Griffin found himself attempting to grasp hold of a slippery idea: the first thing that had truly distracted him since the clinic. “Tic, I wonder if you’d help me. I need an interlocutor.”
“ ‘Course.”
“We founded our faith on old gods. But old gods retire to seclusion just like fathers do.”
“Sure,” Tick said uncertainly. “I mean, maybe. Not all planets are as old as Earth and Itzamna. What about the terraforms?”
“Yes, the terraforms.” Griffin gazed over Tick’s shoulder to the dwarf albatross nest. The mother had just returned with a mouthful of half-chewed grubs. One of the million sloppy inevitable processes by which life grew profligate. Human terraforming, when one thought about it, was not so different.
“You plan to get into terraforming? Now? It’s just that it takes a four-year degree at least, and–”
She turned bright red, but Griffin forgave her instantly. Like her, he’d almost forgotten why they were having this conversation.
No faith could exist unless it grappled with death. Through worshippers’ questions, deathbed visitations, illnesses, burials, every druid on every world or between worlds built a theory of the beyond. Griffin had once thought he didn’t much like to ponder it. “It’s far on the other side of what we should spend all our time concerned with, the dangerously present,” he’d say to anyone who asked. If pressed, he’d repeat the standard line that death was the catalyst which allowed life to exist.

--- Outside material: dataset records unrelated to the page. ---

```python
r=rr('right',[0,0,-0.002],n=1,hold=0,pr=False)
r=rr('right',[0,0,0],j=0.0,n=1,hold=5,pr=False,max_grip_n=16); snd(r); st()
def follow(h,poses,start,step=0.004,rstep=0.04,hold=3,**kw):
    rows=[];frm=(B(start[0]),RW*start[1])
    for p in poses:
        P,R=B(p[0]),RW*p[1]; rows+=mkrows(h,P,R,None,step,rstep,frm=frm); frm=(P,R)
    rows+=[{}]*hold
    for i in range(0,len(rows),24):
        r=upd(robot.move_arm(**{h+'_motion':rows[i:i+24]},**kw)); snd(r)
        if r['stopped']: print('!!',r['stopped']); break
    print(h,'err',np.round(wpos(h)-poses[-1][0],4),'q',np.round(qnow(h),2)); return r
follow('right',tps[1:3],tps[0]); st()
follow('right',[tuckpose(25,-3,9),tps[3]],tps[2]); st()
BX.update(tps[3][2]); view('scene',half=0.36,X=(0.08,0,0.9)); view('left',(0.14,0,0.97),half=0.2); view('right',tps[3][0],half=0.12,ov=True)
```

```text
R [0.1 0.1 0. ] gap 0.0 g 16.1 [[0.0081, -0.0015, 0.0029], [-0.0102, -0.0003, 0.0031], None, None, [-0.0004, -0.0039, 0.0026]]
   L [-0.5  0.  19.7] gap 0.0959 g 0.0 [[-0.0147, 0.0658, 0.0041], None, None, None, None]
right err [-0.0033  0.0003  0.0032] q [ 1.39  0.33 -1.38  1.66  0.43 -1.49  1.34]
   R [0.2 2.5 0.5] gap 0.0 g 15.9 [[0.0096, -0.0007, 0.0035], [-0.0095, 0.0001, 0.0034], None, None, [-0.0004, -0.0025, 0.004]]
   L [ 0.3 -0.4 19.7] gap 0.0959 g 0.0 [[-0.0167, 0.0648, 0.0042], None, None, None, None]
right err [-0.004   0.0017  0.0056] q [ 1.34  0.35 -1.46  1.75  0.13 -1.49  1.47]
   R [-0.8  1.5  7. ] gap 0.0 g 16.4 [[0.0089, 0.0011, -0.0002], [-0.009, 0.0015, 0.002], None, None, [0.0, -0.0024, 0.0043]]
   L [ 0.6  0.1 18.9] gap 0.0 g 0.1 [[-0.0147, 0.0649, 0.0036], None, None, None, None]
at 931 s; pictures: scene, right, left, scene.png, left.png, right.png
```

Here on this roof, facing a hard horizon drawn across his future, he was forced to admit that neither of these statements was accurate. They might be the beliefs of Griffin O’Farrell, but Griffin was only the mask worn by Aderyn Mor. And the seabird had only one consistent thought about his death.
“It will be in the presence of the gods.”
Tick pondered as though Griffin’s words had been some koan, instead of a statement of fact. “Aren’t we always in the presence of gods?” she asked.
“Aye, ancient gods who’ve grown too big to speak languages mortals can hear. I’ve never minded that. They wouldn’t be gods if they could speak to mortals. But there’s one moment that has always obsessed me.” His fingers brushed the carvings of bear and salmon and wolf. “When are gods born? What are their birth cries?”
Tick drew out each word, perhaps wary of its impact. “If you could see that…you’d rest easy?”
“I would only need a few questions answered. If you are willing.”
He regretted having to ask Tick for help. She said yes right away, glad to have a tangible way to assist, but Griffin knew he’d sucked out some of her light. Seabird was the perfect name for him, the dwarf albatross the perfect totem: he was an Ancient Mariner, and Tick his Wedding-Guest. When Griffin departed for the spaceport three days later, and all the grove house turned out to bid him farewell, his eyes lingered on Tick at the back of the crowd, a sadder and a wiser woman through no fault of her own.